How fiction deals with triple talaq.

After her marriage, Kulsum had asked her father, you chose him? No property, no poultry, nothing. Felt like adopting someone?

But later Kulsum realised that Arshad was a very even-tempered man. He knew how to live in harmony. He had told Kulsum, with the money given by your father, how about raising poultry? We’ll sell eggs. Should be enough for us.

Kulsum’s father had given her some money; with it they bought chickens and ducks. All the money they earned from selling eggs came to Kulsum. Arshad could toil like a horse. He would go to Diamond Harbour to sell the chickens and eggs, and hand over the entire earnings to his wife.

And so Kulsum was no longer unhappy. True, they did not have a paan plantation like her elder sister, or a three-plough stretch of land like her younger one. But they had peace and contentment.

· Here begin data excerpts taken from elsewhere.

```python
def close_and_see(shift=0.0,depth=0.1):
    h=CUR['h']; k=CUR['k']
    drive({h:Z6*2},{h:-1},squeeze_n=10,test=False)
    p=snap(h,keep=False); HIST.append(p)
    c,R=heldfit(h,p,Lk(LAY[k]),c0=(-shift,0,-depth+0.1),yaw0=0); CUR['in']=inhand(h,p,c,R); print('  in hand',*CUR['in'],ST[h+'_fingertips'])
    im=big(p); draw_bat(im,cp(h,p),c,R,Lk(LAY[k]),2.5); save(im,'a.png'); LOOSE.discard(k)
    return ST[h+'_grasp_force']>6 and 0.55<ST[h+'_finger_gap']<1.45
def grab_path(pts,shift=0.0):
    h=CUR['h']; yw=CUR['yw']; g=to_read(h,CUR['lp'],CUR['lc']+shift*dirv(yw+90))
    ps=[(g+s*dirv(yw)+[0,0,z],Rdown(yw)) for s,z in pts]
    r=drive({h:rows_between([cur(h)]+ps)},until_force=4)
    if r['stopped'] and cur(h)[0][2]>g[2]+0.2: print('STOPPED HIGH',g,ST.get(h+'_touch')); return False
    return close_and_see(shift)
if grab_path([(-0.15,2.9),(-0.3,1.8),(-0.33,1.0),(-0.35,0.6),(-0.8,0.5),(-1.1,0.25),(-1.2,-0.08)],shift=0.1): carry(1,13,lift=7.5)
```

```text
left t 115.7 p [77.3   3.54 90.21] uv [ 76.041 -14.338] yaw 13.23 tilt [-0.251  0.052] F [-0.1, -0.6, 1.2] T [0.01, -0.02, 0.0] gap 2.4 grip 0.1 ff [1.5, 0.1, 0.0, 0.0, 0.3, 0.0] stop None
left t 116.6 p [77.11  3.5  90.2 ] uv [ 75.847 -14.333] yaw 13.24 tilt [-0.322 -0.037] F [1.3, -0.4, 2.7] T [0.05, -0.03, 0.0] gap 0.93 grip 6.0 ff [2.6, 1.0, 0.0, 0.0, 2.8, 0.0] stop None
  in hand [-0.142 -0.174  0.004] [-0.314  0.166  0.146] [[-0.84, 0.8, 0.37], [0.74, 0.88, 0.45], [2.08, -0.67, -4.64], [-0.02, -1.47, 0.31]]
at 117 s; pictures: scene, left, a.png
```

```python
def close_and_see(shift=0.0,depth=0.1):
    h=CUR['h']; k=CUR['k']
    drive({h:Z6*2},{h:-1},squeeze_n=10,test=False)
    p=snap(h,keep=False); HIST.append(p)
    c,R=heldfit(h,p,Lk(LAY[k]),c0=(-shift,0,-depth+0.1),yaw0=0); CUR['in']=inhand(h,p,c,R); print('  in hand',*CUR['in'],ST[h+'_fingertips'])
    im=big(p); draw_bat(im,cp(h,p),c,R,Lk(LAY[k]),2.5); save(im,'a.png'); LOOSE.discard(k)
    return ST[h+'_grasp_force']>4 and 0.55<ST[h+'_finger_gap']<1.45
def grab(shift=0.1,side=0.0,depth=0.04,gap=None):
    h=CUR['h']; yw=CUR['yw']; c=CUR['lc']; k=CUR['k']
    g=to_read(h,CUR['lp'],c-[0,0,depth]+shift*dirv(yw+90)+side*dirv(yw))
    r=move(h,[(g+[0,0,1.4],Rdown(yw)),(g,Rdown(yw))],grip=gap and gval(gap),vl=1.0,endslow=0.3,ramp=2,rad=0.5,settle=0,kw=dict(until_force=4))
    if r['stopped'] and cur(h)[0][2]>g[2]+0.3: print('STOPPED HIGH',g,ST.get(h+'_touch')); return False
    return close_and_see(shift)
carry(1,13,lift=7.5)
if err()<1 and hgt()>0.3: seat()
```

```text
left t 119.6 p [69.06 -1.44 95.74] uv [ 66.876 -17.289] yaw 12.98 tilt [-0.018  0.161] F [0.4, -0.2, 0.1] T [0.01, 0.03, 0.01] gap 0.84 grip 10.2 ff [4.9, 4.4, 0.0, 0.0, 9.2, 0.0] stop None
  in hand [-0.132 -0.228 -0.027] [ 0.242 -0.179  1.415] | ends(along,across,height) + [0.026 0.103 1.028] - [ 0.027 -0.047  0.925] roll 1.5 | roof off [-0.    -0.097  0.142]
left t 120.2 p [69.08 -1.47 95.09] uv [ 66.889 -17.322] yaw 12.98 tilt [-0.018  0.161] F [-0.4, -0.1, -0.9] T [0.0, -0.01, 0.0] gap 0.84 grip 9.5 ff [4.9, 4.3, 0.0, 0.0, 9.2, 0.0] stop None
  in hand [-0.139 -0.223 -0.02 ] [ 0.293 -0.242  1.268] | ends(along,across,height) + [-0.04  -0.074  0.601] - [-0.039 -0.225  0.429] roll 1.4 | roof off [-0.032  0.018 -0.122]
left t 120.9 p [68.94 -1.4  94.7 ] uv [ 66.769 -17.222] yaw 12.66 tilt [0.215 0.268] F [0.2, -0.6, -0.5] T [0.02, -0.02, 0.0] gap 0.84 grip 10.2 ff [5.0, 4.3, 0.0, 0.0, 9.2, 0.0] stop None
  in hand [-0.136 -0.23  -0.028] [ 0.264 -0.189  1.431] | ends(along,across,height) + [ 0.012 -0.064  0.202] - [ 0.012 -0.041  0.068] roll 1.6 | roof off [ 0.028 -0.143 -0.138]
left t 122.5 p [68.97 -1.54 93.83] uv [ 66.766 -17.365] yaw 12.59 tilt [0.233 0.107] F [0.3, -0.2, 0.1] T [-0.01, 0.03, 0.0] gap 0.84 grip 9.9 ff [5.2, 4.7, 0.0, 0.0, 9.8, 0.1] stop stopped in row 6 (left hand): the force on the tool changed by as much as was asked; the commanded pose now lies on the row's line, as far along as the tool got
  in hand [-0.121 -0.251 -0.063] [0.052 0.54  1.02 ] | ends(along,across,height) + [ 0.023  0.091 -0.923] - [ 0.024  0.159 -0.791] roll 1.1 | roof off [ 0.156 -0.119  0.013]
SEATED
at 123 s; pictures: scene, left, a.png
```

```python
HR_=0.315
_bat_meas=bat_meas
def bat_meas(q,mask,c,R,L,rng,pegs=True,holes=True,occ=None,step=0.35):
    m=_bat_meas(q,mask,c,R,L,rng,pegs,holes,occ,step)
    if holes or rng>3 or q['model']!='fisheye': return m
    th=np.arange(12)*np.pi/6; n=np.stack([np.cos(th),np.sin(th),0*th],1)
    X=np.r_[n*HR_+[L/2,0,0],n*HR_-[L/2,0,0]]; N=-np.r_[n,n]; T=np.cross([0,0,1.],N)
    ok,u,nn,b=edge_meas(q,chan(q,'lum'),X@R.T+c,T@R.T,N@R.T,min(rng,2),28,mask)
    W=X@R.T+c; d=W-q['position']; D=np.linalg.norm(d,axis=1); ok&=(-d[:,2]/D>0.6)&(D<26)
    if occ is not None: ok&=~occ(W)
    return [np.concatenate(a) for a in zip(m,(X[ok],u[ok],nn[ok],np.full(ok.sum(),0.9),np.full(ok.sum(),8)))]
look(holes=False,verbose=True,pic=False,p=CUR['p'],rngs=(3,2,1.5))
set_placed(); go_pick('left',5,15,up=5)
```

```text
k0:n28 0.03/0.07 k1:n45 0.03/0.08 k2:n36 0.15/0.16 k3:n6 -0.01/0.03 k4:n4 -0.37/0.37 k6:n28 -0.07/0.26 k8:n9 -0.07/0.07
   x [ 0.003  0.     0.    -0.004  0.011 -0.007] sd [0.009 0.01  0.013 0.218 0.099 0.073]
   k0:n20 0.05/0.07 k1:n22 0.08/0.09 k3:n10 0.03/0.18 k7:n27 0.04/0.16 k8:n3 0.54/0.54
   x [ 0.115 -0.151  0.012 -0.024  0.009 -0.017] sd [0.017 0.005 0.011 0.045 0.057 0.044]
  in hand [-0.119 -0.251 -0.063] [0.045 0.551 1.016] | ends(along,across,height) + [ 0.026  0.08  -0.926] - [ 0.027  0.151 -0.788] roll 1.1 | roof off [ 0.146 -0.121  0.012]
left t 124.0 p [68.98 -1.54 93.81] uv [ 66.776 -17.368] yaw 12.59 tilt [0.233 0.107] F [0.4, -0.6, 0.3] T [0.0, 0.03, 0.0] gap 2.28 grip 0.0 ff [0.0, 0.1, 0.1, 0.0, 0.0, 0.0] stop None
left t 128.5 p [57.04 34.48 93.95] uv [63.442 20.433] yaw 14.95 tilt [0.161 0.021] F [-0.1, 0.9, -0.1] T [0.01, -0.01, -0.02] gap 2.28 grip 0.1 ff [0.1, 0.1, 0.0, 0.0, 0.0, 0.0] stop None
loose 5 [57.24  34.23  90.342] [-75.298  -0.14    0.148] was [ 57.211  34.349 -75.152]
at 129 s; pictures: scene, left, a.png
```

Arshad never asked Kulsum to go out and collect dung or firewood. Never did Kulsum have to fetch groceries from the shops. Everyone was rather jealous of her. Her father, Gonu, who would often spend a day or two with her, would say, it’s very peaceful out here. Phuli and Duli have money, but no peace of mind.

For a number of years peace reigned. Kulsum’s son finished school, found a job with a shipping company, got married. He now lived in Khidirpur. Everyone used to say, Gonu married off his three daughters to three different types of men. But Kuli has been the most happy. Even her son has done so well for himself. And why not? His father would drop him to school and bring him home every day. He was uneducated himself, but he would light the lantern and roll out the mat every evening, and make sure that his son sat down to study. Kuli is very fortunate.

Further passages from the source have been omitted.